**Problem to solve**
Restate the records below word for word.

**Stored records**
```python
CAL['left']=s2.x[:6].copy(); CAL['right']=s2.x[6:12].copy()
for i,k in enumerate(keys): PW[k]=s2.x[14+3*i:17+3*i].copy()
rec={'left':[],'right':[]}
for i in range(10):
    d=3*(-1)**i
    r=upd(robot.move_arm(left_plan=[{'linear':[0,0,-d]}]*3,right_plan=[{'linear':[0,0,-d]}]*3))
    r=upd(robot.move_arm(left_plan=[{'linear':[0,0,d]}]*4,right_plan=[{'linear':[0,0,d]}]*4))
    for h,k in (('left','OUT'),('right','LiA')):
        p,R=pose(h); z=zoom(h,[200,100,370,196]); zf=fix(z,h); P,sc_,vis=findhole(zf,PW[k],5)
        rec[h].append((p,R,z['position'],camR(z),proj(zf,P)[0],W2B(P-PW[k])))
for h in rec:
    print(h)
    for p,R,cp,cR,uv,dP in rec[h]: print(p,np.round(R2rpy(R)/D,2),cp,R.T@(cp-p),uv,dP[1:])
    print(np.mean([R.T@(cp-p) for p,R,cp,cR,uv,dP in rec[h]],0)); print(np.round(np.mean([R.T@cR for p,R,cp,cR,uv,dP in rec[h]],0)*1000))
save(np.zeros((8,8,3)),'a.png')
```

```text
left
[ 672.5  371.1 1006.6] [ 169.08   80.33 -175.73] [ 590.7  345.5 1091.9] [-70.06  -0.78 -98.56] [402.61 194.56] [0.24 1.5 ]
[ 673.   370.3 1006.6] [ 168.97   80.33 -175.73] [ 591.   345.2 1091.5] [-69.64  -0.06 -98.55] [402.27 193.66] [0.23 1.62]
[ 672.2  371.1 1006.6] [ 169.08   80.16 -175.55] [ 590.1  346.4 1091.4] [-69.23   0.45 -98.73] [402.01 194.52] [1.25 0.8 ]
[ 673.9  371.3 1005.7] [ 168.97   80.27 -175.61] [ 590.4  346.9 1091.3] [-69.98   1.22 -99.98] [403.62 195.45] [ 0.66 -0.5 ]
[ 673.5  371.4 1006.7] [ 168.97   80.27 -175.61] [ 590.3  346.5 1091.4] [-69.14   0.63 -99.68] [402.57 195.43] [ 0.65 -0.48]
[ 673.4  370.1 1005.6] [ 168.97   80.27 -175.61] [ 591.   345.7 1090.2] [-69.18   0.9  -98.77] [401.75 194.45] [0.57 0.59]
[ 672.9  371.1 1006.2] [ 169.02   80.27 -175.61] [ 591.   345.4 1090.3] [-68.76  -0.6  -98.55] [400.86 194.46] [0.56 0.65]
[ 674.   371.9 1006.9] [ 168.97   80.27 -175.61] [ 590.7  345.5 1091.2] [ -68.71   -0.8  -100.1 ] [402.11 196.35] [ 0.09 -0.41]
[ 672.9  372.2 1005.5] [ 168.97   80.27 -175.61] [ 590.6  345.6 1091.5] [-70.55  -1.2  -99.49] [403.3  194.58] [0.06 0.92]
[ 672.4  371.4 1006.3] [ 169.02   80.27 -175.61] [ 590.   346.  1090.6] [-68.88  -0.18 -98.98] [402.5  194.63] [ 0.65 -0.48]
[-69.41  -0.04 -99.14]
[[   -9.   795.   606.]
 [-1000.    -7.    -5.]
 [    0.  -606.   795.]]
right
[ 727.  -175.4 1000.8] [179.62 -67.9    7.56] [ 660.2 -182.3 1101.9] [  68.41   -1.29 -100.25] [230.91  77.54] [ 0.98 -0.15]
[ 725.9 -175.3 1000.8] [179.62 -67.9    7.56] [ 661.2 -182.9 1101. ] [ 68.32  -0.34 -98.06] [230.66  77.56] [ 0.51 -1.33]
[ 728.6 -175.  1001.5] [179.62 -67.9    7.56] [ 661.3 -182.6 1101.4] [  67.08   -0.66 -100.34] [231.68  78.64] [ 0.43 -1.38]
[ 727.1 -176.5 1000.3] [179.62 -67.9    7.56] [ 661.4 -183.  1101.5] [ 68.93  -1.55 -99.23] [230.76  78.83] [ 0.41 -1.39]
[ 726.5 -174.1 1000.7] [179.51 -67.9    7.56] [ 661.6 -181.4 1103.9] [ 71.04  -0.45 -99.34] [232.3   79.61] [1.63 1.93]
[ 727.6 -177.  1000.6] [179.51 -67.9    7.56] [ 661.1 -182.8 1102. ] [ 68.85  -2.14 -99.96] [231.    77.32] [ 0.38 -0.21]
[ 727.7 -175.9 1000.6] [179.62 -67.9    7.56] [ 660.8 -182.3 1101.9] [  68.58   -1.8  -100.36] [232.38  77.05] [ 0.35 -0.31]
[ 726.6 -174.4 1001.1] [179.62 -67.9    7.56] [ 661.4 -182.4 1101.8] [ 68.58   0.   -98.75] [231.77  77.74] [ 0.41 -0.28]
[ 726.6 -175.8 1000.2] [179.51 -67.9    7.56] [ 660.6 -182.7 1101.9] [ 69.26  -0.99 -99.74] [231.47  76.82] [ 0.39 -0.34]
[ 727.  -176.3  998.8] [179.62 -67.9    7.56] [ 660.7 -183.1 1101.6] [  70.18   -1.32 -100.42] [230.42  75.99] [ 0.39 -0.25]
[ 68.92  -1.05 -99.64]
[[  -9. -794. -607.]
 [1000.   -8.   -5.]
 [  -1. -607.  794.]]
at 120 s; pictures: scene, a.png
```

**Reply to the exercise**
```python
CAL['left']=s2.x[:6].copy(); CAL['right']=s2.x[6:12].copy()
for i,k in enumerate(keys): PW[k]=s2.x[14+3*i:17+3*i].copy()
rec={'left':[],'right':[]}
for i in range(10):
    d=3*(-1)**i
    r=upd(robot.move_arm(left_plan=[{'linear':[0,0,-d]}]*3,right_plan=[{'linear':[0,0,-d]}]*3))
    r=upd(robot.move_arm(left_plan=[{'linear':[0,0,d]}]*4,right_plan=[{'linear':[0,0,d]}]*4))
    for h,k in (('left','OUT'),('right','LiA')):
        p,R=pose(h); z=zoom(h,[200,100,370,196]); zf=fix(z,h); P,sc_,vis=findhole(zf,PW[k],5)
        rec[h].append((p,R,z['position'],camR(z),proj(zf,P)[0],W2B(P-PW[k])))
for h in rec:
    print(h)
    for p,R,cp,cR,uv,dP in rec[h]: print(p,np.round(R2rpy(R)/D,2),cp,R.T@(cp-p),uv,dP[1:])
    print(np.mean([R.T@(cp-p) for p,R,cp,cR,uv,dP in rec[h]],0)); print(np.round(np.mean([R.T@cR for p,R,cp,cR,uv,dP in rec[h]],0)*1000))
save(np.zeros((8,8,3)),'a.png')
```

```text
left
[ 672.5  371.1 1006.6] [ 169.08   80.33 -175.73] [ 590.7  345.5 1091.9] [-70.06  -0.78 -98.56] [402.61 194.56] [0.24 1.5 ]
[ 673.   370.3 1006.6] [ 168.97   80.33 -175.73] [ 591.   345.2 1091.5] [-69.64  -0.06 -98.55] [402.27 193.66] [0.23 1.62]
[ 672.2  371.1 1006.6] [ 169.08   80.16 -175.55] [ 590.1  346.4 1091.4] [-69.23   0.45 -98.73] [402.01 194.52] [1.25 0.8 ]
[ 673.9  371.3 1005.7] [ 168.97   80.27 -175.61] [ 590.4  346.9 1091.3] [-69.98   1.22 -99.98] [403.62 195.45] [ 0.66 -0.5 ]
[ 673.5  371.4 1006.7] [ 168.97   80.27 -175.61] [ 590.3  346.5 1091.4] [-69.14   0.63 -99.68] [402.57 195.43] [ 0.65 -0.48]
[ 673.4  370.1 1005.6] [ 168.97   80.27 -175.61] [ 591.   345.7 1090.2] [-69.18   0.9  -98.77] [401.75 194.45] [0.57 0.59]
[ 672.9  371.1 1006.2] [ 169.02   80.27 -175.61] [ 591.   345.4 1090.3] [-68.76  -0.6  -98.55] [400.86 194.46] [0.56 0.65]
[ 674.   371.9 1006.9] [ 168.97   80.27 -175.61] [ 590.7  345.5 1091.2] [ -68.71   -0.8  -100.1 ] [402.11 196.35] [ 0.09 -0.41]
[ 672.9  372.2 1005.5] [ 168.97   80.27 -175.61] [ 590.6  345.6 1091.5] [-70.55  -1.2  -99.49] [403.3  194.58] [0.06 0.92]
[ 672.4  371.4 1006.3] [ 169.02   80.27 -175.61] [ 590.   346.  1090.6] [-68.88  -0.18 -98.98] [402.5  194.63] [ 0.65 -0.48]
[-69.41  -0.04 -99.14]
[[   -9.   795.   606.]
 [-1000.    -7.    -5.]
 [    0.  -606.   795.]]
right
[ 727.  -175.4 1000.8] [179.62 -67.9    7.56] [ 660.2 -182.3 1101.9] [  68.41   -1.29 -100.25] [230.91  77.54] [ 0.98 -0.15]
[ 725.9 -175.3 1000.8] [179.62 -67.9    7.56] [ 661.2 -182.9 1101. ] [ 68.32  -0.34 -98.06] [230.66  77.56] [ 0.51 -1.33]
[ 728.6 -175.  1001.5] [179.62 -67.9    7.56] [ 661.3 -182.6 1101.4] [  67.08   -0.66 -100.34] [231.68  78.64] [ 0.43 -1.38]
[ 727.1 -176.5 1000.3] [179.62 -67.9    7.56] [ 661.4 -183.  1101.5] [ 68.93  -1.55 -99.23] [230.76  78.83] [ 0.41 -1.39]
[ 726.5 -174.1 1000.7] [179.51 -67.9    7.56] [ 661.6 -181.4 1103.9] [ 71.04  -0.45 -99.34] [232.3   79.61] [1.63 1.93]
[ 727.6 -177.  1000.6] [179.51 -67.9    7.56] [ 661.1 -182.8 1102. ] [ 68.85  -2.14 -99.96] [231.    77.32] [ 0.38 -0.21]
[ 727.7 -175.9 1000.6] [179.62 -67.9    7.56] [ 660.8 -182.3 1101.9] [  68.58   -1.8  -100.36] [232.38  77.05] [ 0.35 -0.31]
[ 726.6 -174.4 1001.1] [179.62 -67.9    7.56] [ 661.4 -182.4 1101.8] [ 68.58   0.   -98.75] [231.77  77.74] [ 0.41 -0.28]
[ 726.6 -175.8 1000.2] [179.51 -67.9    7.56] [ 660.6 -182.7 1101.9] [ 69.26  -0.99 -99.74] [231.47  76.82] [ 0.39 -0.34]
[ 727.  -176.3  998.8] [179.62 -67.9    7.56] [ 660.7 -183.1 1101.6] [  70.18   -1.32 -100.42] [230.42  75.99] [ 0.39 -0.25]
[ 68.92  -1.05 -99.64]
[[  -9. -794. -607.]
 [1000.   -8.   -5.]
 [  -1. -607.  794.]]
at 120 s; pictures: scene, a.png
```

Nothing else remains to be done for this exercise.